The chaos among immigrant families and at airports wreaked nationwide by President Trump’s executive order barring nationals of seven majority-Muslim countries from entering the United States has been well documented. Not as well understood are the effects his order will have on U.S. medical training and healthcare, especially in poor and rural neighborhoods.
Ahmad Masri and Mourad H. Senussi, two physicians at the University of Pittsburgh Medical Center, take an early look at the consequences in an article just published by the New England Journal of Medicine. Data on the national origin of doctors in the United States aren’t available, they note, but statistics derived from residency matching are. (Residency matching puts graduate doctors together with residency programs across the country to pursue training in their specialties.)
In 2013, Masri and Senussi report, there were 753 applicants for residencies whose country of citizenship at birth was Iran, Iraq, Libya, Sudan or Syria, five of the seven countries whose nationals are banned at least temporarily from entering the United States. The others are Yemen and Somalia.
Of those applicants, 299 were matched into a U.S. residency program. If the ban expands to include other countries with a Muslim-majority population, the number of affected doctors will rise: In 2013, there were 2,101 applicants from 11 different countries with a Muslim majority, of which 40% were matched into a U.S.-based residency program.
“Setting the broader ethical and political ramifications aside,” Masri and Senussi write, “this order will have a detrimental effect on graduate medical education (GME) and the U.S. healthcare system as a whole.”
Both authors are distinguished young physicians from abroad receiving advanced training in the United States. Masri received his medical degree from Jordan University of Science and Technology in 2011, served a residency at Cleveland Clinic in 2015 and is currently a fellow in the cardiovascular training program at Pittsburgh. Senussi received his medical degree from the University of Tripoli, Libya, in 2009 and served a residency at St. Joseph Hospital in Chicago as well as a fellowship at the Cleveland Clinic before joining the Pittsburgh cardiovascular program.
As Masri and Senussi observe, it makes no sense to close off American training to international medical graduates, who fill much needed gaps in the American healthcare system. According to figures from the Educational Commission for Foreign Medical Graduates cited by the authors, 24% of practicing physicians in the United States are international graduates. Foreign-born doctors typically train in the United States on J-1 visas, which cover cultural and educational exchange programs.

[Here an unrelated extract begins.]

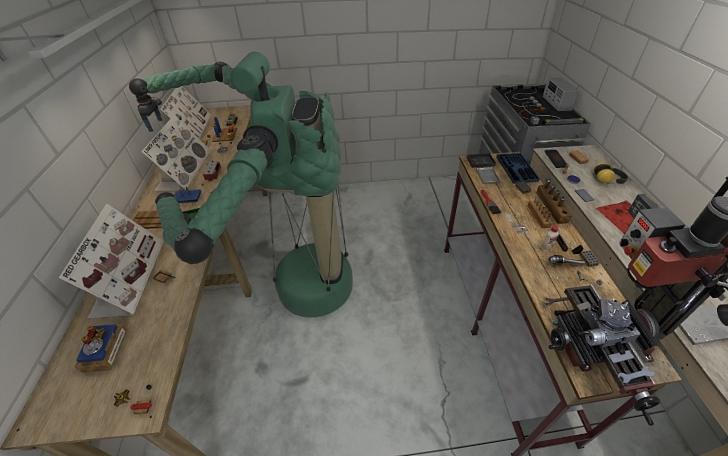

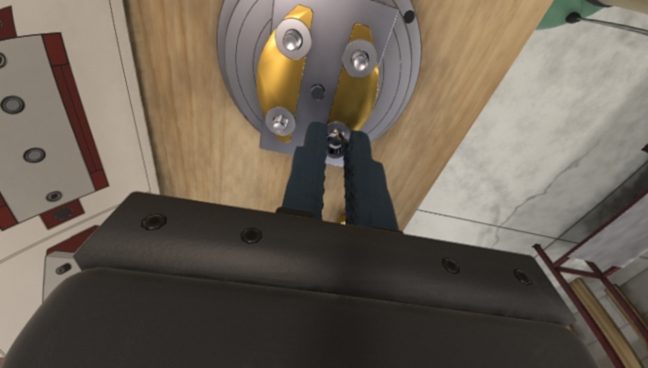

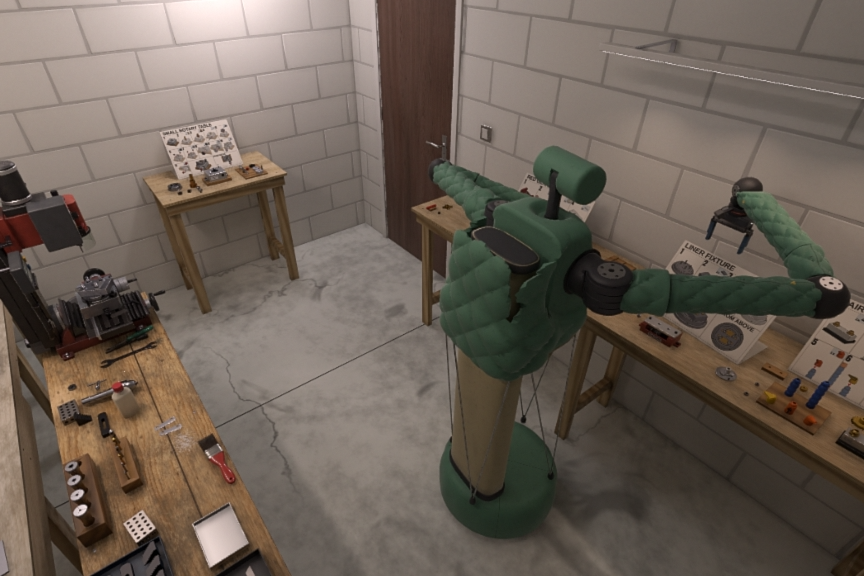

The visas require doctors who have completed their training to return to their home countries for at least two years or obtain a waiver requiring them to practice in a medically-underserved area of the United States for three years. These often are rural or urban areas starved for doctors, especially primary care doctors. They exist in every state in the union. (See accompanying map.)
Trump’s travel ban, and especially its ham-fisted implementation last weekend, instantly snared at least two foreign physicians who were on their way back to their American jobs when the order came down and were prevented from entering and staying in the United States. As documented by Charles Ornstein of ProPublica, one was Kamal Fadlalla, a Sudanese second-year resident in internal medicine at Interfaith Medical Center in Brooklyn who was blocked from boarding his flight in Khartoum and returned to his family home in Wad Madani, Sudan, instead. Suha Abushamma, a Sudanese internal medicine resident at the Cleveland Clinic, was ordered to fly back to Saudi Arabia, where her flight originated, after she had already landed in the United States. Her plane back to the Mideast took off minutes before a federal judge in Brooklyn ordered such deportations halted.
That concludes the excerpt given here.